Our last post gave you the first steps to planning your next video campaign in record time — a single workday! Here’s the conclusion, and thanks for checking back in!
So you’ve got the morning out of the way, and you’re in the process of gathering up a valuable store of data about your video’s audience…
12:15 pm – Refer to your own data: 30 minutes.
If you’ve produced videos before, you should have a great deal of data that will be able to tell you, simply and quickly, what people visiting your site or viewing your videos have responded to best.
12:45 pm – Analyze your data and choose a topic: 15 minutes.
Knowing what you now know about your target audience’s interests and behavior, narrow your list of topics down to the one that will likely get the best response based on your research.
1:00 pm – Break for lunch: 60 minutes.
Good work so far. You’re halfway there. Combine protein and carbs for the best recovery and brain-energy boost, and get back to work.
2:00 pm – Refine your video idea: 30 minutes.

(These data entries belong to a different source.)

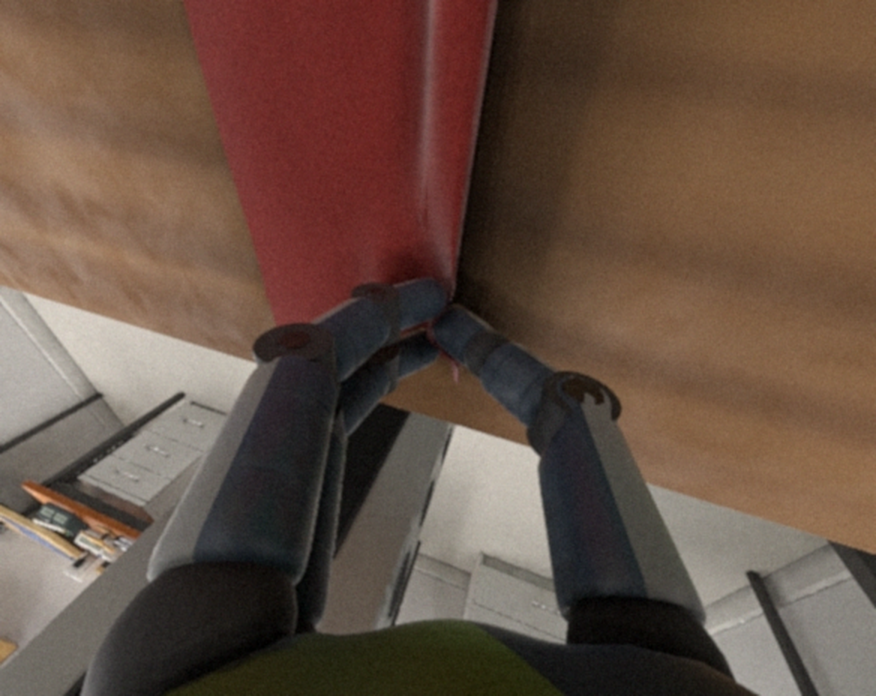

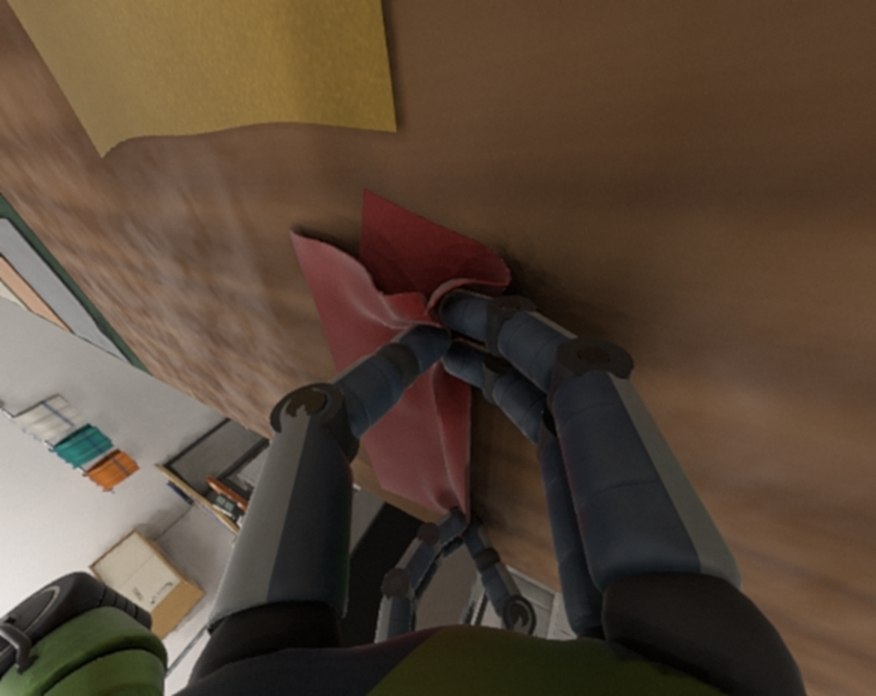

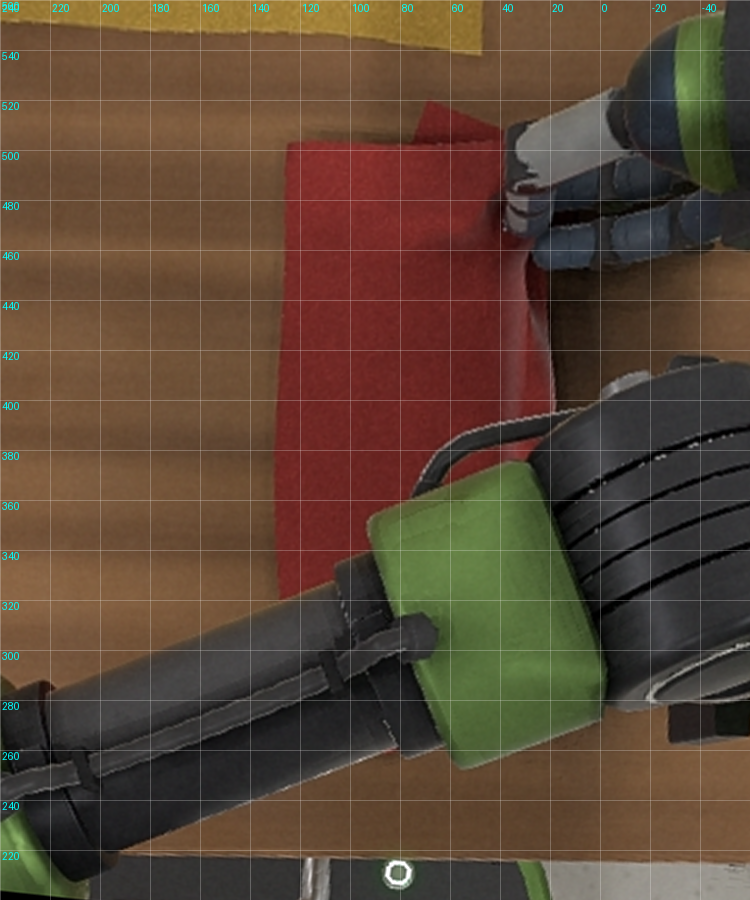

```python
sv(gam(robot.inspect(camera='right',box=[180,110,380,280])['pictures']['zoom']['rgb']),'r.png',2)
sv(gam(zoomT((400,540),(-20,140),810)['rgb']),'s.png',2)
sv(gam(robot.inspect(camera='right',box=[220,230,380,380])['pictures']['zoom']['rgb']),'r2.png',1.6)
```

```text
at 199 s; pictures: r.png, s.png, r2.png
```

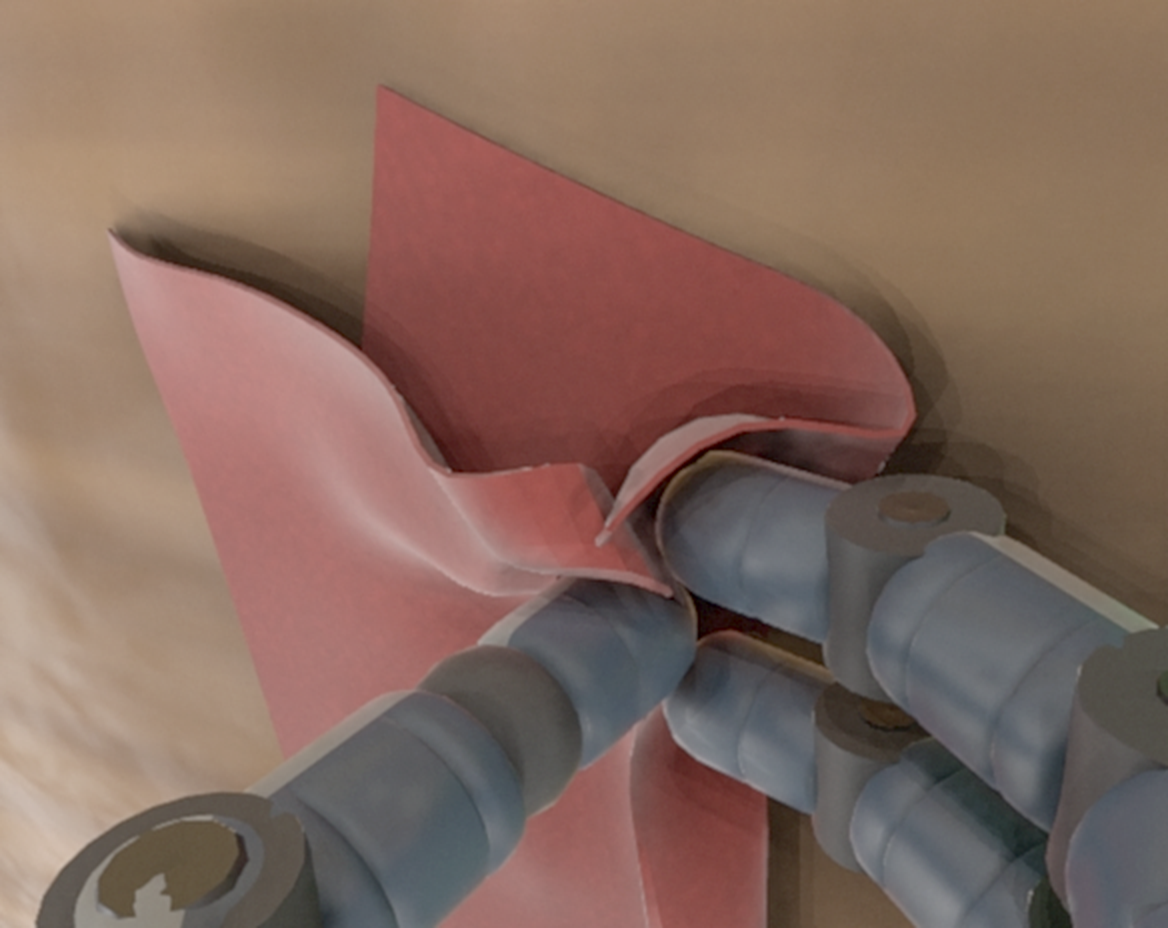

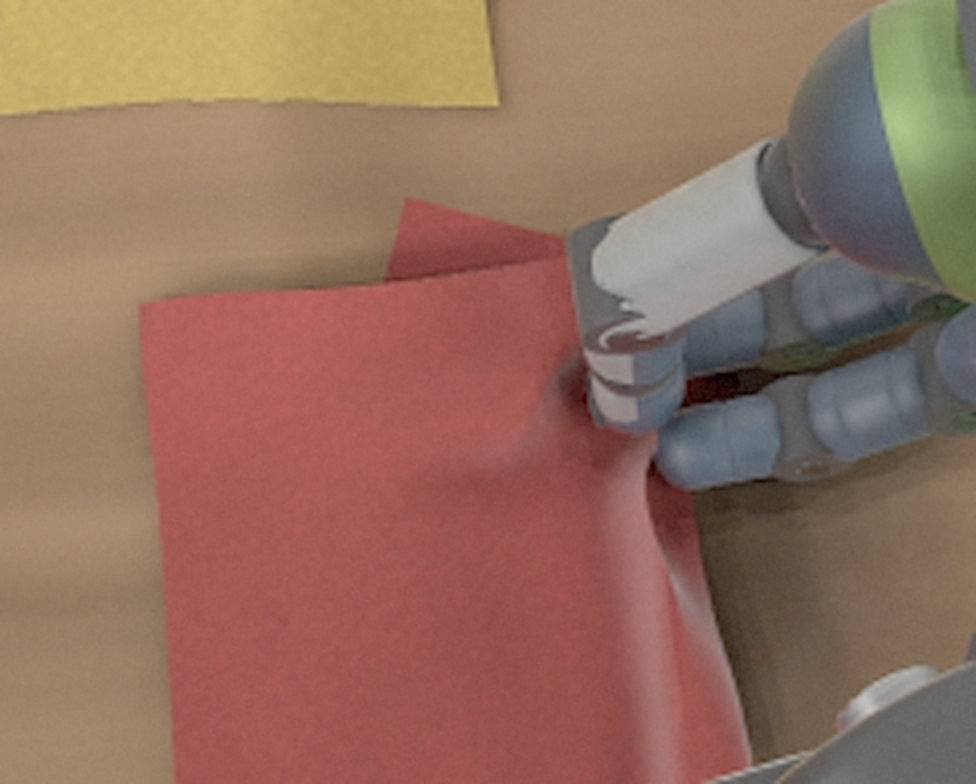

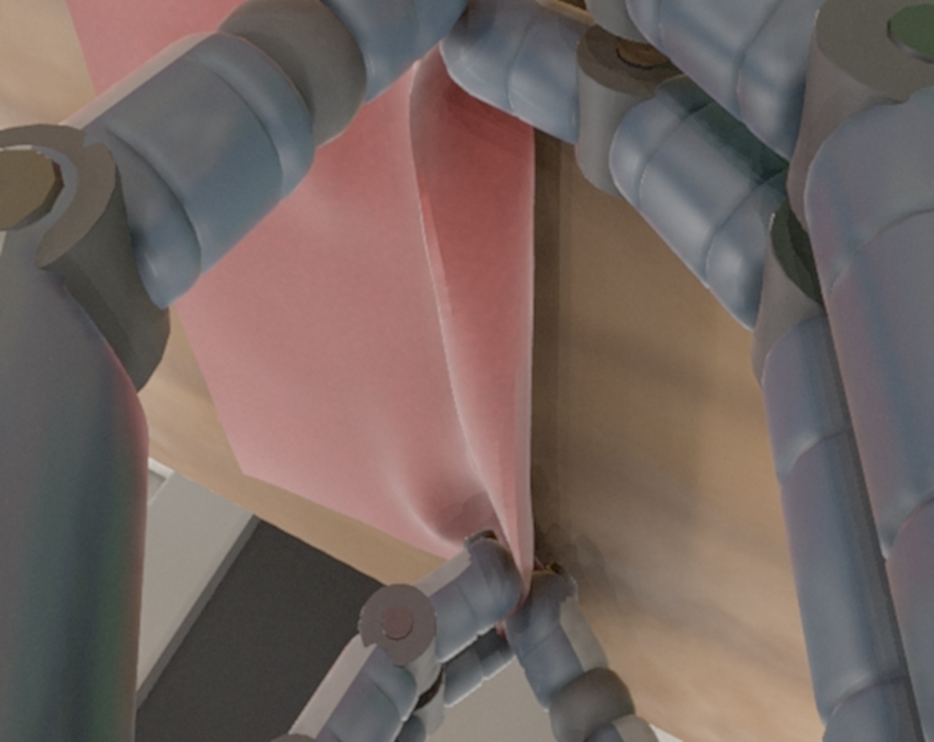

Now that you’ve got your topic and a lot of information in front of you, spend half an hour brainstorming what your video should ideally include, and try to get a basic outline in place.
2:30 pm – Storyboard: 60 – 90 minutes.
Storyboarding is the pretty straightforward process of breaking your video into visual or modular steps in order to plan production efficiently. You can do it using pen and paper, or you can you a program like StoryBoard Pro — this is totally up to you.
Based on your brainstorm and outline from the last step, break your video down into camera shots, and draw or render a simple image for each shot that communicates what that shot might look like.
Then, make note of practical points crucial to each shot, for example what verbal content needs to be delivered, how long the shot should last, location or setting, props you’ll need, special effects, subtitles or anything else to be added in post-production, and so on. Being fairly detailed will help you in the last steps of the planning process (see Resources, below).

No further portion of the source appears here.